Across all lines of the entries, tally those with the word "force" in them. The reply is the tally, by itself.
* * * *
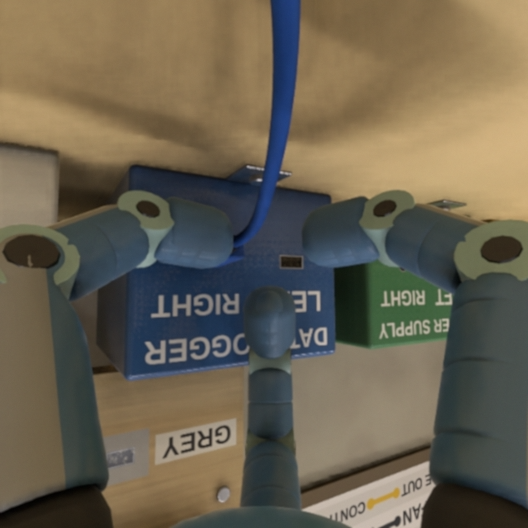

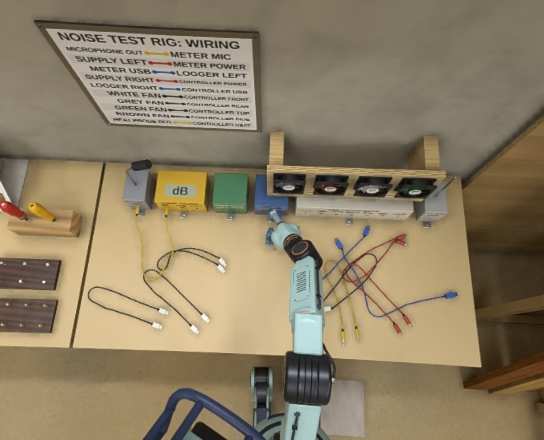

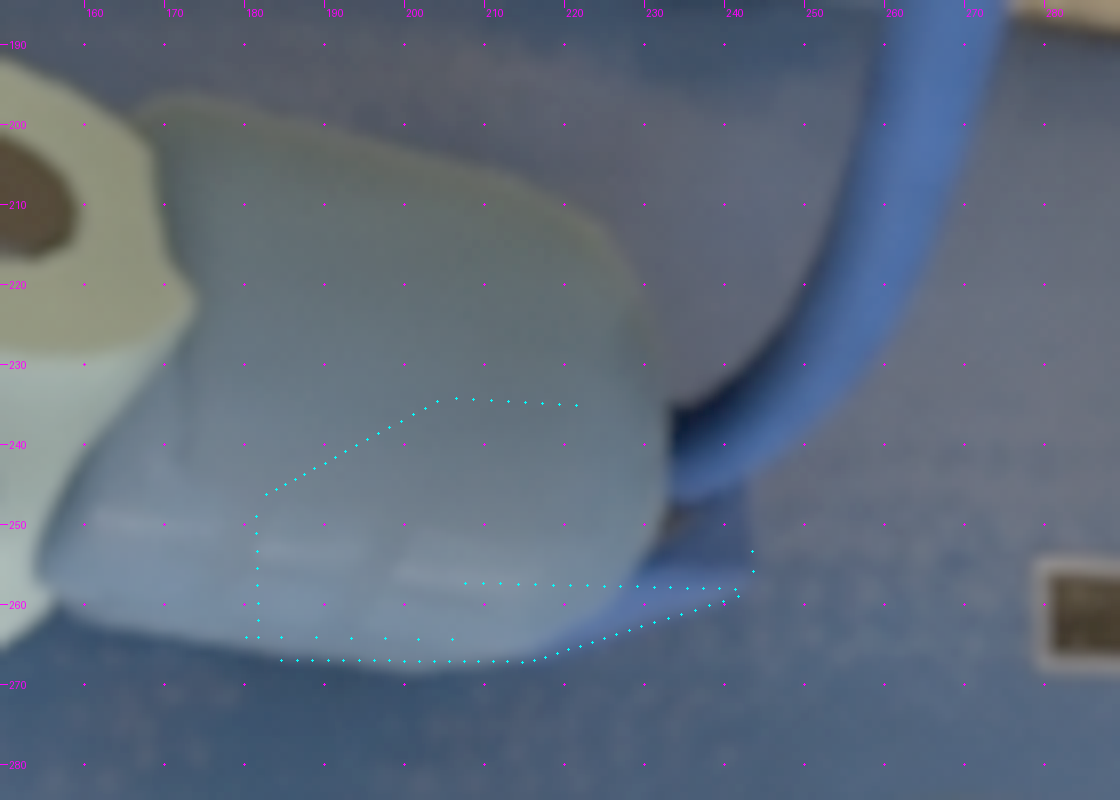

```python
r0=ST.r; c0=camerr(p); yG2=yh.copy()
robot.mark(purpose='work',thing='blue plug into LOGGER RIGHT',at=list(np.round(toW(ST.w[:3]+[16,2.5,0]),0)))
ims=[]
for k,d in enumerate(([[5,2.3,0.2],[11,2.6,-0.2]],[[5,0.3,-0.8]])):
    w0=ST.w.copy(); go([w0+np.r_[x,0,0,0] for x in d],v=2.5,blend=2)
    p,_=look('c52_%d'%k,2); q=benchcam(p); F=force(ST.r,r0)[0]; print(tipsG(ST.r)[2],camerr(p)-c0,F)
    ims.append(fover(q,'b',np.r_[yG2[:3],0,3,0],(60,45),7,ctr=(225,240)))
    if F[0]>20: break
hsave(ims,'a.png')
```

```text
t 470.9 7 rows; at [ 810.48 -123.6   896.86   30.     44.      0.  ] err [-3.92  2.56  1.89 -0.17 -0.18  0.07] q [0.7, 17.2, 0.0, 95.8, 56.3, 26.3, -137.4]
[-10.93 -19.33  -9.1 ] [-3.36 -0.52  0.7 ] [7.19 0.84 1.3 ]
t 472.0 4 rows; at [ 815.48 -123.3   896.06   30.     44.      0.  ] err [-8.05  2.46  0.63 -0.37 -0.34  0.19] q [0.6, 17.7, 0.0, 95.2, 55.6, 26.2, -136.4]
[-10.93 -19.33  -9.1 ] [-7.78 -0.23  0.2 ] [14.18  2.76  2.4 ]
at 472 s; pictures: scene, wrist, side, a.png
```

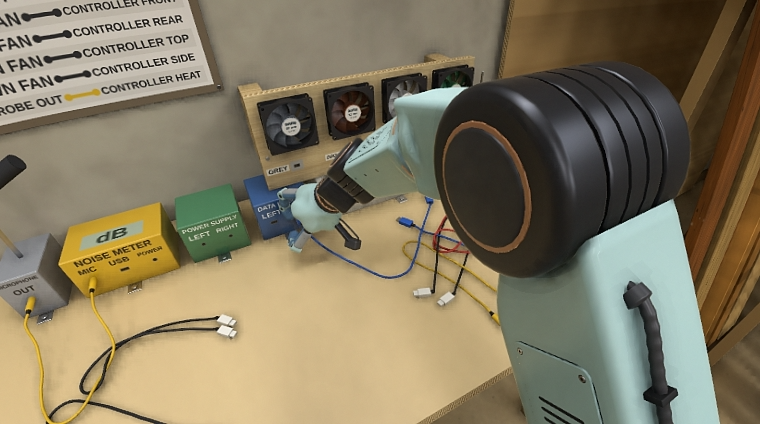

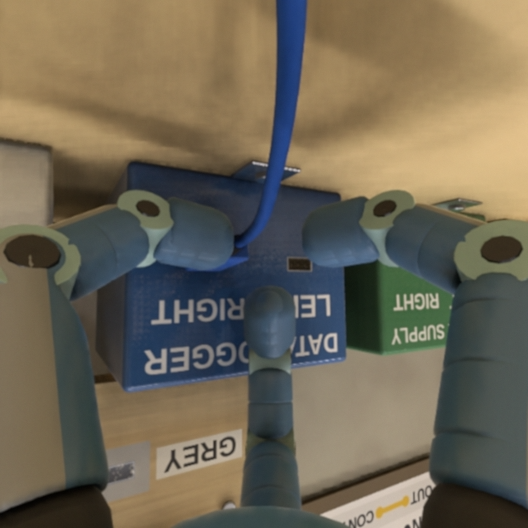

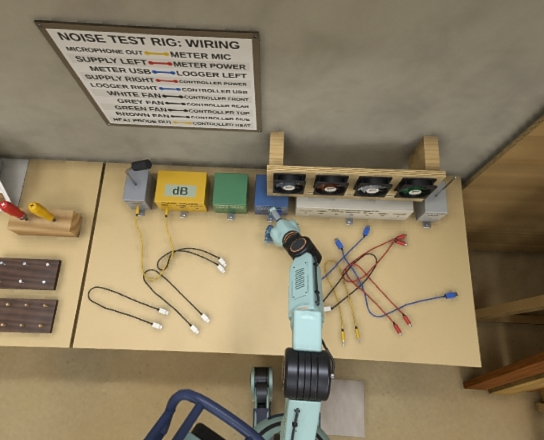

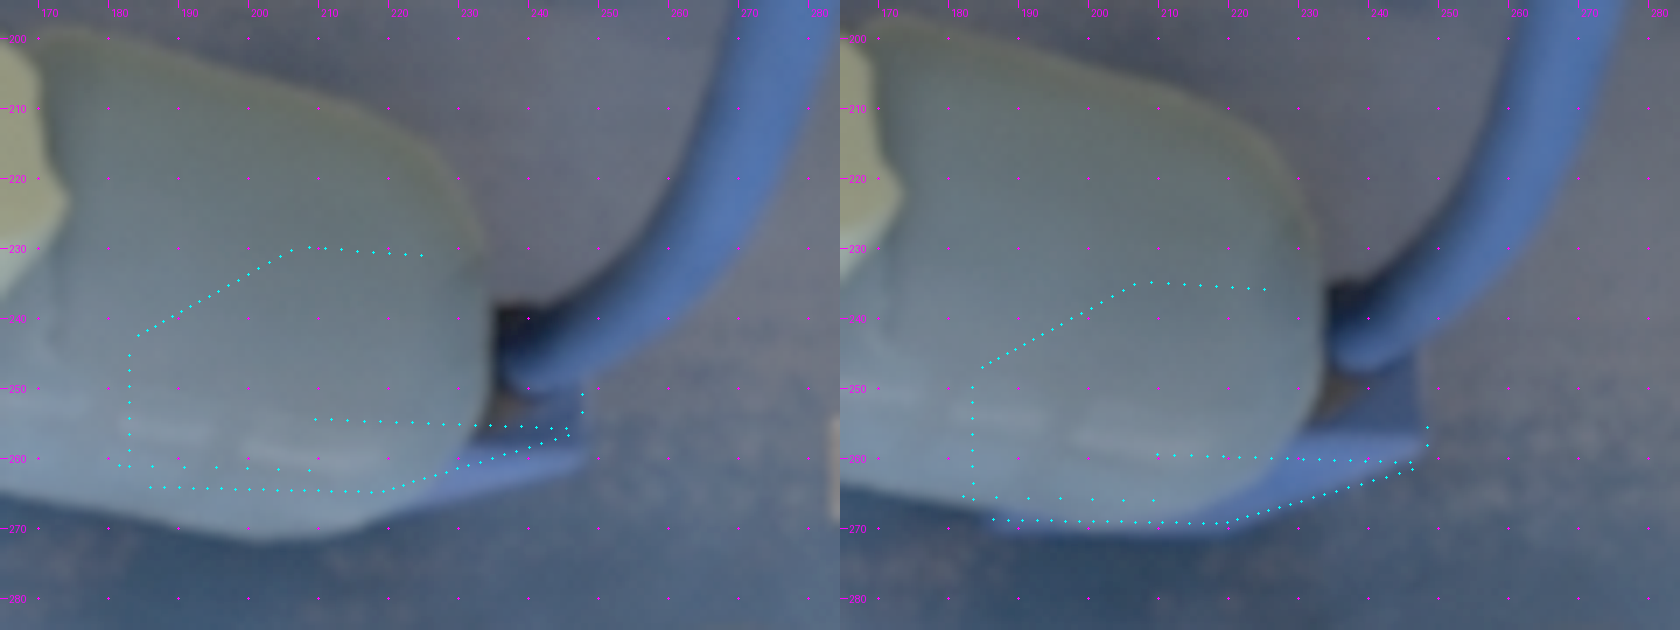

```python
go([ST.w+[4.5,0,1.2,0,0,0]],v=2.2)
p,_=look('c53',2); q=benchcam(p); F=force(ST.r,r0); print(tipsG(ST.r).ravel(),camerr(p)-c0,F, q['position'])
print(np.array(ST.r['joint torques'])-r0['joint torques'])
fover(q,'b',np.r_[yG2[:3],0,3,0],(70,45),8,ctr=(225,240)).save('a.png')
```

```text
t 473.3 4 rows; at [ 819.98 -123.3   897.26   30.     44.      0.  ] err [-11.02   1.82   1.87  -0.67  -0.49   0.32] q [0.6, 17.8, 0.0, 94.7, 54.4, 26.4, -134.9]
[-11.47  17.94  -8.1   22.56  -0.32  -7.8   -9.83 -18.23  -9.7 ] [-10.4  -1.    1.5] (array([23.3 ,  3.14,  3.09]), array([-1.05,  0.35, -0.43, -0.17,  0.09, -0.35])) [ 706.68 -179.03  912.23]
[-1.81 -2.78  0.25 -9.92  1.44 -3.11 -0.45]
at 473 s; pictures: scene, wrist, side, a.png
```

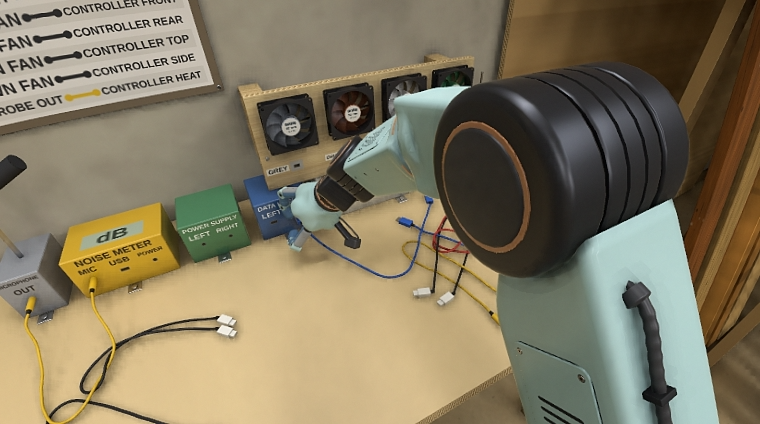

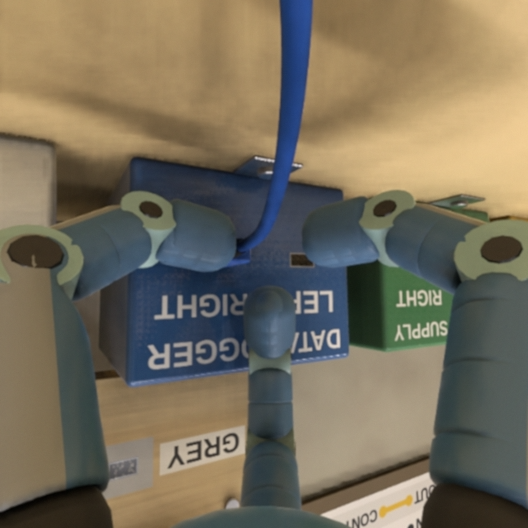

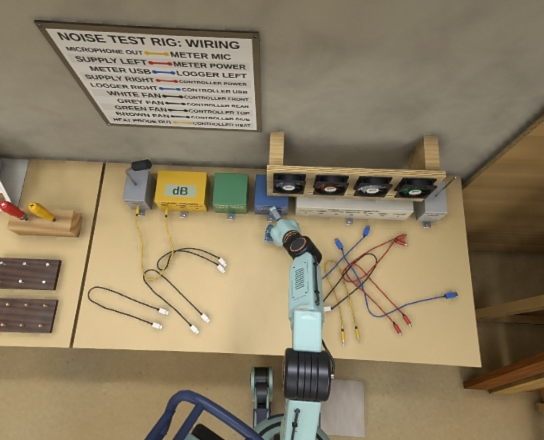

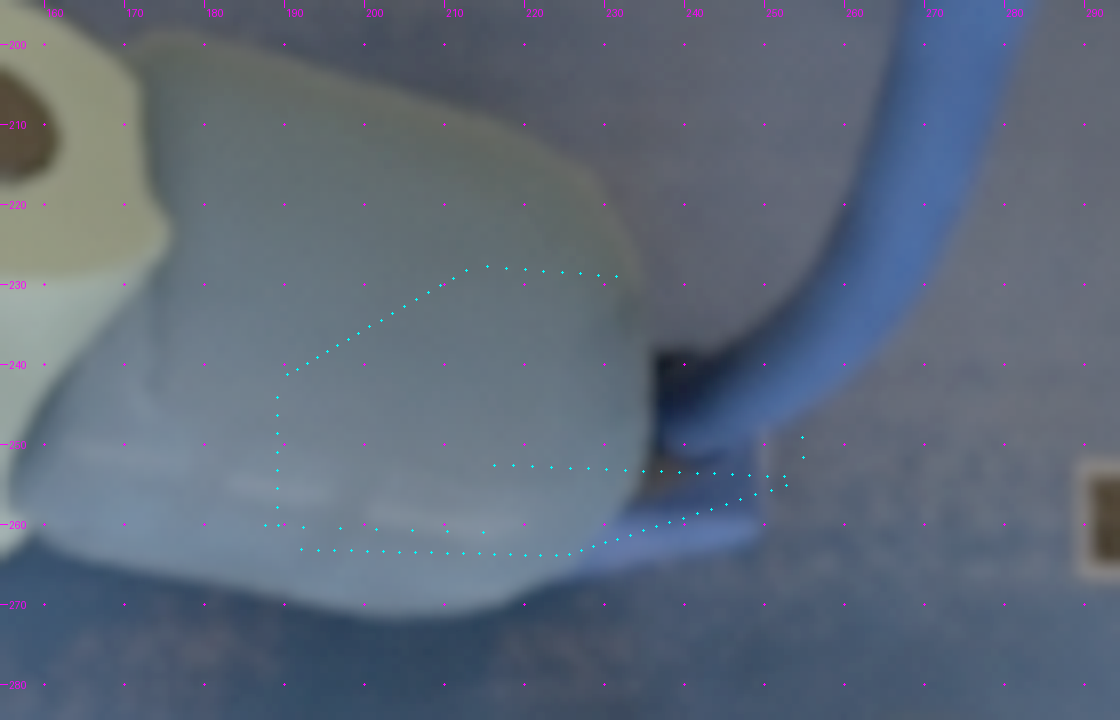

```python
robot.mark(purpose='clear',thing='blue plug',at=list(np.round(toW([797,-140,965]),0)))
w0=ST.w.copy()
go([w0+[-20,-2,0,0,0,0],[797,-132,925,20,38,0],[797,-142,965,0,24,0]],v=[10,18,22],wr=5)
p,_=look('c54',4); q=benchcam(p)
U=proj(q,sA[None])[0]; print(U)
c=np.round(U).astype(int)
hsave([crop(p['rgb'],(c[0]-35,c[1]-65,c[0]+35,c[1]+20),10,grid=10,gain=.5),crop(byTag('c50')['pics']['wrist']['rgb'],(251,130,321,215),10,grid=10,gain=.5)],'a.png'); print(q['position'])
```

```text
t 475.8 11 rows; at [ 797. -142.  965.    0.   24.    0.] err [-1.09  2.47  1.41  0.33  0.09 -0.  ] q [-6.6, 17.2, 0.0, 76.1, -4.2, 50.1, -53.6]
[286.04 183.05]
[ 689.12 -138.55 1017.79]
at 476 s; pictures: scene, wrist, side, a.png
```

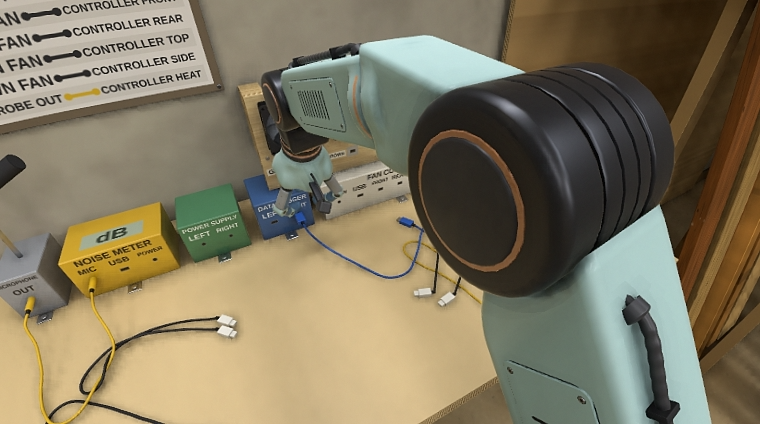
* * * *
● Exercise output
2